The other suspects are Abas Buvumbo, Yusuf Lubega, Hussein Wasswa, Muzamiru Ssali, Hassan Kato Miiro, Hajara Nakandi, Abubaker Kyewolwa, Mahad Kasalita, and Ismail Bukenya. It is alleged that the accused persons kidnapped Magara on February 7, 2018, with the intent to procure a ransom. But on February 27, 2018, in Kigo, Wakiso district, they brutally murdered their victim.
However, on Monday all the accused persons, save for Kasaija alias Pato, were in court, and the Senior State Attorney Irene Nakimbugwe tendered before the Court a withdrawal letter signed by the DPP Abodo, saying she had lost interest in all the charges against him. Article 120 of the Constitution gives the DPP powers to institute criminal charges against any person in this Country in any court except the court martial and also to withdraw the same without giving reasons.

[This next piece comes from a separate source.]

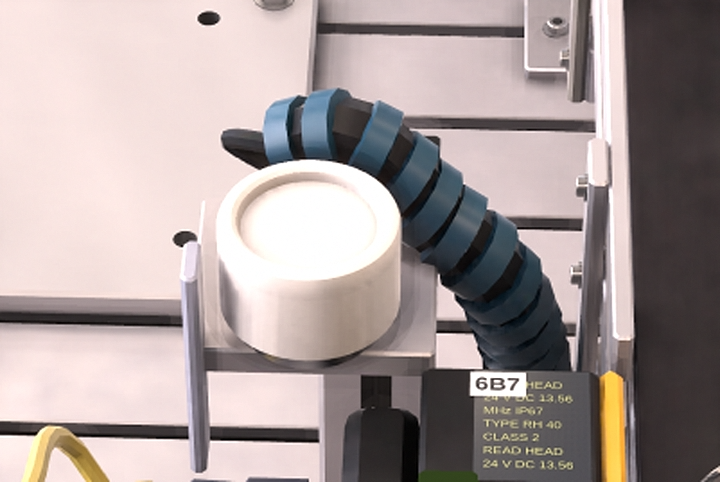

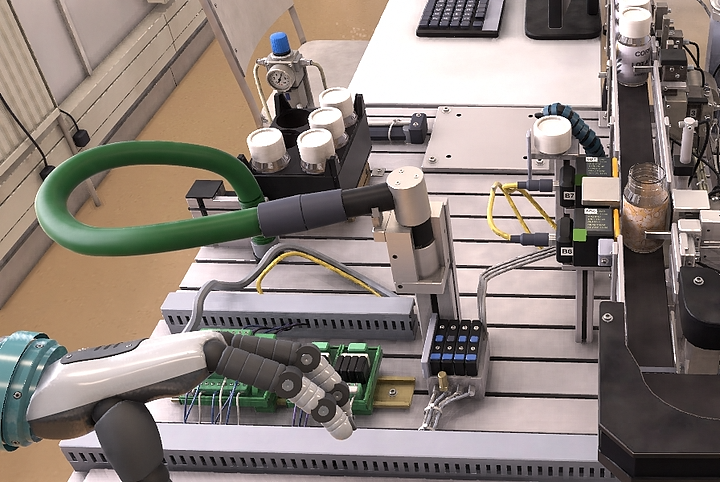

However, despite being implicated in this murder, Pato had never been arraigned in court and charged formally for this specific crime. Instead, he was on May 15th, 2019, extradited from South Africa following Magara’s murder but then charged before Buganda Road Magistrates Court with Kidnapping with the intent to procure a ransom. The prosecution alleged that Pato and others still at large on May 1st, 2013, at Muyenga A Kironde Road in Kampala kidnapped Joan Alupo Cora with the intent to procure a ransom or benefit for her liberation from the danger of being murdered.
He was granted bail by the High Court on this particular case which saw him go to Luzira Prison for some good months on remand. Magara’s case had previously stalled due to a shortage of funds by the judiciary, an issue that the court has heard that has since been ironed out. However, on Monday, the Registrar Didas Muhumuza was left with no option but to endorse the withdrawal of the charges and discharge him. The case garnered significant attention as it sheds light on an alleged kidnap-for-ransom scheme devised by the suspects, some of whom are still at large.
The evidence before the Court indicates that the accused persons who would have stood trial with Pato planned to target wealthy individuals and their family members, and Magara, tragically, was the first victim of this scheme. Prosecution evidence suggests that Magara was abducted in Lungujja while on her way home, and she was subsequently held captive for three weeks as the kidnappers negotiated a US$1 million ransom with her family.
After receiving US$200,000 of the ransom money (then 700 million Uganda shillings), the prosecution alleges that the kidnappers murdered Magara and disposed of her body in Kitiko. Various exhibits, such as land titles and motor vehicles, which were purchased using ransom money, have been recovered by the police. The investigation into this case has allegedly revealed that Magara overheard conversations between Hajara Nakandi’s visitors while being held captive.
The suspects became aware of this and held a meeting at Usafi Mosque to decide Magara’s fate. They feared that her release would lead to the identification and arrest of Nakandi and potentially expose the entire group. The group first chopped off some of Magara’s fingers and a video clip of the chopping was put on a memory card with her fingers in a parcel delivered near a certain fuel station for her relatives to watch prior to her death. Consequently, they allegedly decided to suffocate Magara with a polythene bag to prevent her from revealing their identities.
The case has now been adjourned to October 23, 2023, for the hearing to commence.